I'm trying to pass in something by address. In this case a char array but it could be anything.

void rickyHashTableAdd(rickyHashTable *table, char *key, void *value)
{
    rickyHashTableEntry entry;
    entry.key = strdup(key);    
    entry.value = value;
    table->entries[0] = entry;
}

int rickyHashTableGet(rickyHashTable *table, char *key, void *value)
{
    value = table->entries[0].value;
}

int main (void) 
{       
    void *val;
    val = "what up";
    rickyHashTableAdd(&symbolTable, "ok", val);
    void *val2;
    rickyHashTableGet(&symbolTable, "ok", val2);
    printf("result: %s\n", val2);   

}

When I check the value of 'value' inside the rickyHashTableGet function it is correct, but when I check in in main after the function has been called it's bad. It seems to not be setting to the right memory address. Why is this?
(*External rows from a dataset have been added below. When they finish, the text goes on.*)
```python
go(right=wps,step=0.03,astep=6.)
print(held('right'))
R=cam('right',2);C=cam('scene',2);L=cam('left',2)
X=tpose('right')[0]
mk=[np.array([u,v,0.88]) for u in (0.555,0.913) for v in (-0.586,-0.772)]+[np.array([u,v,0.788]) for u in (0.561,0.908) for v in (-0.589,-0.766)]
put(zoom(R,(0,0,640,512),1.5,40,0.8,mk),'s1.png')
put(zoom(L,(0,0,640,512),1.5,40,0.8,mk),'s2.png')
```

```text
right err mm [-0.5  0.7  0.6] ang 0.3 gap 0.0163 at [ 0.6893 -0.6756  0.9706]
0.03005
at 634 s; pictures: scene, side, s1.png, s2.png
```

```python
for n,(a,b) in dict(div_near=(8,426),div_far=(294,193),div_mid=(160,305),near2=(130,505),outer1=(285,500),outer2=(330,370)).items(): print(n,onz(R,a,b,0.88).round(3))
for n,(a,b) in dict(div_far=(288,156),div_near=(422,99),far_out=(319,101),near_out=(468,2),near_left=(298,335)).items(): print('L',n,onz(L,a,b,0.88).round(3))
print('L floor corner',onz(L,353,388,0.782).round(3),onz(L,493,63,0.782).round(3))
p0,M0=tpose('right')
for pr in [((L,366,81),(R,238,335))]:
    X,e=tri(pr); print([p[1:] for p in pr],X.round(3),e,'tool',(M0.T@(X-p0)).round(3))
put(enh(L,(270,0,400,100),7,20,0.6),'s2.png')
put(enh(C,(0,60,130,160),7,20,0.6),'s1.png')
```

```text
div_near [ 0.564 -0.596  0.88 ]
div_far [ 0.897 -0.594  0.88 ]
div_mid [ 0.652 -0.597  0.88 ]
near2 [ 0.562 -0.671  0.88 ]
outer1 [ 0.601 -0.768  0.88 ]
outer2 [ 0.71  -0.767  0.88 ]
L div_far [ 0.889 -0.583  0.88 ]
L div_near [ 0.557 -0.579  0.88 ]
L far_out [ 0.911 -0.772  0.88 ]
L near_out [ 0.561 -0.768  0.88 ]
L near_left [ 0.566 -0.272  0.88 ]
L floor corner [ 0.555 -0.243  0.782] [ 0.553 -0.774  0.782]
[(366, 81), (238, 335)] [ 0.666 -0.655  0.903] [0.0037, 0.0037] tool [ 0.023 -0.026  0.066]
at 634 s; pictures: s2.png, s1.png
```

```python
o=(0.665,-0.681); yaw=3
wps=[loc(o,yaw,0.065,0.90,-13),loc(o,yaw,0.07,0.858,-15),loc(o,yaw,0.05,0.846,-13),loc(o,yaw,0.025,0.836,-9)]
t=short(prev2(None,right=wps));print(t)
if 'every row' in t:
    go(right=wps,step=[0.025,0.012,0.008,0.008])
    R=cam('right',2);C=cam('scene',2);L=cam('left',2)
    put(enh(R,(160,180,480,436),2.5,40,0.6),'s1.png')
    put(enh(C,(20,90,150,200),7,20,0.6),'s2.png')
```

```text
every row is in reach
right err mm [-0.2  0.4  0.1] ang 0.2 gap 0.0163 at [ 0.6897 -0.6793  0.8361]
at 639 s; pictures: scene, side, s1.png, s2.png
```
int rickyHashTableGet(rickyHashTable *table, char *key, void *value)
{
    value = table->entries[0].value;
}

This ignores the value that was passed. Sets value to something and then throws it away. This can't be right.

void *val2;
rickyHashTableGet(&symbolTable, "ok", val2);

This doesn't set val2 to anything, and thus passes a nonsense value to rickyHashTableGet . That can't be right.

You want:

int rickyHashTableGet(rickyHashTable *table, char *key, void **value)
{
    *value = table->entries[0].value;
}

That takes a pointer to a void * and makes it point to something.

And:

void *val2;
rickyHashTableGet(&symbolTable, "ok", &val2);

That passes the address of val2 to rickyHashTableGet , so it can set its value.

In your get routine, it should be void **get as the parameter and *value = table->entries[0].value; The call would then use &val2.